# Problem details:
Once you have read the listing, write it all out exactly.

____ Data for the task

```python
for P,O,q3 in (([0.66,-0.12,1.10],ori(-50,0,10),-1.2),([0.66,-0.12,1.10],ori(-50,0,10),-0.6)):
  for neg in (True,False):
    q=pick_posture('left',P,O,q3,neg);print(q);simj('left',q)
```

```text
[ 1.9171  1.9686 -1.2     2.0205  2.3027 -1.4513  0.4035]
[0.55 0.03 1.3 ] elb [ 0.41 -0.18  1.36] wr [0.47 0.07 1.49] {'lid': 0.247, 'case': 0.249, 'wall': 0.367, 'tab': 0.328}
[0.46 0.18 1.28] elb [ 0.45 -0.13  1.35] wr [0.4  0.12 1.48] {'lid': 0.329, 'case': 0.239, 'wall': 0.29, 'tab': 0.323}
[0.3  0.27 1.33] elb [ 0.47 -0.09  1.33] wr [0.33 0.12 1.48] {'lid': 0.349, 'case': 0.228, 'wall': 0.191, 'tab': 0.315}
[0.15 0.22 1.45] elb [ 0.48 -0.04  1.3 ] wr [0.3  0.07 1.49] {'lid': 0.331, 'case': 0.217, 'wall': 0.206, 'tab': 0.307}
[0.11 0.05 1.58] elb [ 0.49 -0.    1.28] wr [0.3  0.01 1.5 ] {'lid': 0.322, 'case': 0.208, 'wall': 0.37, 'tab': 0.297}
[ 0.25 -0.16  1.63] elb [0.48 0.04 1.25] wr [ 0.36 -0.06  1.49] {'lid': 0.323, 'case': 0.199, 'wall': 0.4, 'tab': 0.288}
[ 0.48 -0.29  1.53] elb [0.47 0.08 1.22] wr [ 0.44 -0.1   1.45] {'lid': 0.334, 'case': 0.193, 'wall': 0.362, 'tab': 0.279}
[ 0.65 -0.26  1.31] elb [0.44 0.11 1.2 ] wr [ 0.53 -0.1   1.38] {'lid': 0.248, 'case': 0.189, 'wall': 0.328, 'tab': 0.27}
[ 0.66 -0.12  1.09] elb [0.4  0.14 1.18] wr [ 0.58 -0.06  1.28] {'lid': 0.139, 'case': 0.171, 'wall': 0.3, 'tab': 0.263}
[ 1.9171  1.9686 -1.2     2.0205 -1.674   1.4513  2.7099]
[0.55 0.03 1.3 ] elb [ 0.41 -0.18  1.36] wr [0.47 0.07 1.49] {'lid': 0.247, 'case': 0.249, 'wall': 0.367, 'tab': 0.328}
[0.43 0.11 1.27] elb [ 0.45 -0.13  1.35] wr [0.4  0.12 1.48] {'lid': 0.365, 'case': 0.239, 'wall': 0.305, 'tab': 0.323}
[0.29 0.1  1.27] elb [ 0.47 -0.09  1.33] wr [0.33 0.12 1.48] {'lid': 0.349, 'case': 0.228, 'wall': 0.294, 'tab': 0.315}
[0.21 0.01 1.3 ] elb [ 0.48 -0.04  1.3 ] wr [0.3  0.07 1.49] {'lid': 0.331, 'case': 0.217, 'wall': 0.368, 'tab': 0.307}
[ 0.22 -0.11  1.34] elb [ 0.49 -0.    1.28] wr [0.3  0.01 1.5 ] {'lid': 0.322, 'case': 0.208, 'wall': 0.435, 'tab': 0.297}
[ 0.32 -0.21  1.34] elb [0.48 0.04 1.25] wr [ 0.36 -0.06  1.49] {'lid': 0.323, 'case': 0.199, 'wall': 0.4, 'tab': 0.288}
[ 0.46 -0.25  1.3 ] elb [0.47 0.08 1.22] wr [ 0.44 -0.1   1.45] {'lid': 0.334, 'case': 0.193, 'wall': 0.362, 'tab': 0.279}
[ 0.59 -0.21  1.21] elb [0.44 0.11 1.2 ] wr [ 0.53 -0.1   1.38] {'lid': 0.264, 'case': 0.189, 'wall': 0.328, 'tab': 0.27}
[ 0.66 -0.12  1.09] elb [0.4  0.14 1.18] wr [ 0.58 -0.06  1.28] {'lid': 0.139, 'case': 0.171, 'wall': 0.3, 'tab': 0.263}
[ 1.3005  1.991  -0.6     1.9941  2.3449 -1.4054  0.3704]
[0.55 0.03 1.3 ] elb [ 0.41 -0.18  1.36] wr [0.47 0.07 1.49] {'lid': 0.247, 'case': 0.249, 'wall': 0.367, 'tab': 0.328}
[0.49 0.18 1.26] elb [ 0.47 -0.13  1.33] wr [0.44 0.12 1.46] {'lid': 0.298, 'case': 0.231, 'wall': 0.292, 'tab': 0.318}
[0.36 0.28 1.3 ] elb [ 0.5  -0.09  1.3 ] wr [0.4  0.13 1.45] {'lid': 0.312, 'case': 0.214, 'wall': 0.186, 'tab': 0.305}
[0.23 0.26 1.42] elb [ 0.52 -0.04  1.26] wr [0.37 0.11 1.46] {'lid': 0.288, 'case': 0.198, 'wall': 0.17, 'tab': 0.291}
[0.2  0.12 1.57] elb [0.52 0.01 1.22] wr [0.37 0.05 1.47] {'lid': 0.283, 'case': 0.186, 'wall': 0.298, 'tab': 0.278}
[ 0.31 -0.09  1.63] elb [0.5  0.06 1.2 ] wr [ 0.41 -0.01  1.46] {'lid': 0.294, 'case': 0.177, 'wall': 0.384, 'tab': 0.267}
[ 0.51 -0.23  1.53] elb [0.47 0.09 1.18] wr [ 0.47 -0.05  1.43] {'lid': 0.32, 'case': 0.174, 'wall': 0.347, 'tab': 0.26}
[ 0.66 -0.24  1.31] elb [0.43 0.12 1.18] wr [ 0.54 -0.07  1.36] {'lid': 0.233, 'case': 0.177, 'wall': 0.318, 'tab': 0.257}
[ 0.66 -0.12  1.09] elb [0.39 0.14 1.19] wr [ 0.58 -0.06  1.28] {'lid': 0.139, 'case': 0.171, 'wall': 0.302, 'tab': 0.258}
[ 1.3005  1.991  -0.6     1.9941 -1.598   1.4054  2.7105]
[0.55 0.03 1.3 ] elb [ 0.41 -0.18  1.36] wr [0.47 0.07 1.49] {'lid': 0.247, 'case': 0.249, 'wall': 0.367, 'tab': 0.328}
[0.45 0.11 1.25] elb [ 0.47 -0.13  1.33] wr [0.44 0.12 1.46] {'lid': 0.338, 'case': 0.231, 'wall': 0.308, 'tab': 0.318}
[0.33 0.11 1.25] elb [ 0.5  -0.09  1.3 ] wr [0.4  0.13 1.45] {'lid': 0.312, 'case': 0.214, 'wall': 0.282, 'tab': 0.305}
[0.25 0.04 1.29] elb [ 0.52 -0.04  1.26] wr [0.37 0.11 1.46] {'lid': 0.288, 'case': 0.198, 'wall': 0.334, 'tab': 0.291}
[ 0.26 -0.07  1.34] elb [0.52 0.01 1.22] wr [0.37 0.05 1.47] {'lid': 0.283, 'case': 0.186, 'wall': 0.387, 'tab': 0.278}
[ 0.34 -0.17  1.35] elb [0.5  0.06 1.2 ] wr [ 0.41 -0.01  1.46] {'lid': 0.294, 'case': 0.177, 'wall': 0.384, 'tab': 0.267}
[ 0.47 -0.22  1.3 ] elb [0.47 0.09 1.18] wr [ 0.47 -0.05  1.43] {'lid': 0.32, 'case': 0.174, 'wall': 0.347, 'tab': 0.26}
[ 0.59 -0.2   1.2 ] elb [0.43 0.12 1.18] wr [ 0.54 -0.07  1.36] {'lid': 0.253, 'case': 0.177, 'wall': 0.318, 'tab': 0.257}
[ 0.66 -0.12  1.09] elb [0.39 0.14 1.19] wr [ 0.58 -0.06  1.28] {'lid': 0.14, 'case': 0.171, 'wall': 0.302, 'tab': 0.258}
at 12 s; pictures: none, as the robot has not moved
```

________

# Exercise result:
```python
for P,O,q3 in (([0.66,-0.12,1.10],ori(-50,0,10),-1.2),([0.66,-0.12,1.10],ori(-50,0,10),-0.6)):
  for neg in (True,False):
    q=pick_posture('left',P,O,q3,neg);print(q);simj('left',q)
```

```text
[ 1.9171  1.9686 -1.2     2.0205  2.3027 -1.4513  0.4035]
[0.55 0.03 1.3 ] elb [ 0.41 -0.18  1.36] wr [0.47 0.07 1.49] {'lid': 0.247, 'case': 0.249, 'wall': 0.367, 'tab': 0.328}
[0.46 0.18 1.28] elb [ 0.45 -0.13  1.35] wr [0.4  0.12 1.48] {'lid': 0.329, 'case': 0.239, 'wall': 0.29, 'tab': 0.323}
[0.3  0.27 1.33] elb [ 0.47 -0.09  1.33] wr [0.33 0.12 1.48] {'lid': 0.349, 'case': 0.228, 'wall': 0.191, 'tab': 0.315}
[0.15 0.22 1.45] elb [ 0.48 -0.04  1.3 ] wr [0.3  0.07 1.49] {'lid': 0.331, 'case': 0.217, 'wall': 0.206, 'tab': 0.307}
[0.11 0.05 1.58] elb [ 0.49 -0.    1.28] wr [0.3  0.01 1.5 ] {'lid': 0.322, 'case': 0.208, 'wall': 0.37, 'tab': 0.297}
[ 0.25 -0.16  1.63] elb [0.48 0.04 1.25] wr [ 0.36 -0.06  1.49] {'lid': 0.323, 'case': 0.199, 'wall': 0.4, 'tab': 0.288}
[ 0.48 -0.29  1.53] elb [0.47 0.08 1.22] wr [ 0.44 -0.1   1.45] {'lid': 0.334, 'case': 0.193, 'wall': 0.362, 'tab': 0.279}
[ 0.65 -0.26  1.31] elb [0.44 0.11 1.2 ] wr [ 0.53 -0.1   1.38] {'lid': 0.248, 'case': 0.189, 'wall': 0.328, 'tab': 0.27}
[ 0.66 -0.12  1.09] elb [0.4  0.14 1.18] wr [ 0.58 -0.06  1.28] {'lid': 0.139, 'case': 0.171, 'wall': 0.3, 'tab': 0.263}
[ 1.9171  1.9686 -1.2     2.0205 -1.674   1.4513  2.7099]
[0.55 0.03 1.3 ] elb [ 0.41 -0.18  1.36] wr [0.47 0.07 1.49] {'lid': 0.247, 'case': 0.249, 'wall': 0.367, 'tab': 0.328}
[0.43 0.11 1.27] elb [ 0.45 -0.13  1.35] wr [0.4  0.12 1.48] {'lid': 0.365, 'case': 0.239, 'wall': 0.305, 'tab': 0.323}
[0.29 0.1  1.27] elb [ 0.47 -0.09  1.33] wr [0.33 0.12 1.48] {'lid': 0.349, 'case': 0.228, 'wall': 0.294, 'tab': 0.315}
[0.21 0.01 1.3 ] elb [ 0.48 -0.04  1.3 ] wr [0.3  0.07 1.49] {'lid': 0.331, 'case': 0.217, 'wall': 0.368, 'tab': 0.307}
[ 0.22 -0.11  1.34] elb [ 0.49 -0.    1.28] wr [0.3  0.01 1.5 ] {'lid': 0.322, 'case': 0.208, 'wall': 0.435, 'tab': 0.297}
[ 0.32 -0.21  1.34] elb [0.48 0.04 1.25] wr [ 0.36 -0.06  1.49] {'lid': 0.323, 'case': 0.199, 'wall': 0.4, 'tab': 0.288}
[ 0.46 -0.25  1.3 ] elb [0.47 0.08 1.22] wr [ 0.44 -0.1   1.45] {'lid': 0.334, 'case': 0.193, 'wall': 0.362, 'tab': 0.279}
[ 0.59 -0.21  1.21] elb [0.44 0.11 1.2 ] wr [ 0.53 -0.1   1.38] {'lid': 0.264, 'case': 0.189, 'wall': 0.328, 'tab': 0.27}
[ 0.66 -0.12  1.09] elb [0.4  0.14 1.18] wr [ 0.58 -0.06  1.28] {'lid': 0.139, 'case': 0.171, 'wall': 0.3, 'tab': 0.263}
[ 1.3005  1.991  -0.6     1.9941  2.3449 -1.4054  0.3704]
[0.55 0.03 1.3 ] elb [ 0.41 -0.18  1.36] wr [0.47 0.07 1.49] {'lid': 0.247, 'case': 0.249, 'wall': 0.367, 'tab': 0.328}
[0.49 0.18 1.26] elb [ 0.47 -0.13  1.33] wr [0.44 0.12 1.46] {'lid': 0.298, 'case': 0.231, 'wall': 0.292, 'tab': 0.318}
[0.36 0.28 1.3 ] elb [ 0.5  -0.09  1.3 ] wr [0.4  0.13 1.45] {'lid': 0.312, 'case': 0.214, 'wall': 0.186, 'tab': 0.305}
[0.23 0.26 1.42] elb [ 0.52 -0.04  1.26] wr [0.37 0.11 1.46] {'lid': 0.288, 'case': 0.198, 'wall': 0.17, 'tab': 0.291}
[0.2  0.12 1.57] elb [0.52 0.01 1.22] wr [0.37 0.05 1.47] {'lid': 0.283, 'case': 0.186, 'wall': 0.298, 'tab': 0.278}
[ 0.31 -0.09  1.63] elb [0.5  0.06 1.2 ] wr [ 0.41 -0.01  1.46] {'lid': 0.294, 'case': 0.177, 'wall': 0.384, 'tab': 0.267}
[ 0.51 -0.23  1.53] elb [0.47 0.09 1.18] wr [ 0.47 -0.05  1.43] {'lid': 0.32, 'case': 0.174, 'wall': 0.347, 'tab': 0.26}
[ 0.66 -0.24  1.31] elb [0.43 0.12 1.18] wr [ 0.54 -0.07  1.36] {'lid': 0.233, 'case': 0.177, 'wall': 0.318, 'tab': 0.257}
[ 0.66 -0.12  1.09] elb [0.39 0.14 1.19] wr [ 0.58 -0.06  1.28] {'lid': 0.139, 'case': 0.171, 'wall': 0.302, 'tab': 0.258}
[ 1.3005  1.991  -0.6     1.9941 -1.598   1.4054  2.7105]
[0.55 0.03 1.3 ] elb [ 0.41 -0.18  1.36] wr [0.47 0.07 1.49] {'lid': 0.247, 'case': 0.249, 'wall': 0.367, 'tab': 0.328}
[0.45 0.11 1.25] elb [ 0.47 -0.13  1.33] wr [0.44 0.12 1.46] {'lid': 0.338, 'case': 0.231, 'wall': 0.308, 'tab': 0.318}
[0.33 0.11 1.25] elb [ 0.5  -0.09  1.3 ] wr [0.4  0.13 1.45] {'lid': 0.312, 'case': 0.214, 'wall': 0.282, 'tab': 0.305}
[0.25 0.04 1.29] elb [ 0.52 -0.04  1.26] wr [0.37 0.11 1.46] {'lid': 0.288, 'case': 0.198, 'wall': 0.334, 'tab': 0.291}
[ 0.26 -0.07  1.34] elb [0.52 0.01 1.22] wr [0.37 0.05 1.47] {'lid': 0.283, 'case': 0.186, 'wall': 0.387, 'tab': 0.278}
[ 0.34 -0.17  1.35] elb [0.5  0.06 1.2 ] wr [ 0.41 -0.01  1.46] {'lid': 0.294, 'case': 0.177, 'wall': 0.384, 'tab': 0.267}
[ 0.47 -0.22  1.3 ] elb [0.47 0.09 1.18] wr [ 0.47 -0.05  1.43] {'lid': 0.32, 'case': 0.174, 'wall': 0.347, 'tab': 0.26}
[ 0.59 -0.2   1.2 ] elb [0.43 0.12 1.18] wr [ 0.54 -0.07  1.36] {'lid': 0.253, 'case': 0.177, 'wall': 0.318, 'tab': 0.257}
[ 0.66 -0.12  1.09] elb [0.39 0.14 1.19] wr [ 0.58 -0.06  1.28] {'lid': 0.14, 'case': 0.171, 'wall': 0.302, 'tab': 0.258}
at 12 s; pictures: none, as the robot has not moved
```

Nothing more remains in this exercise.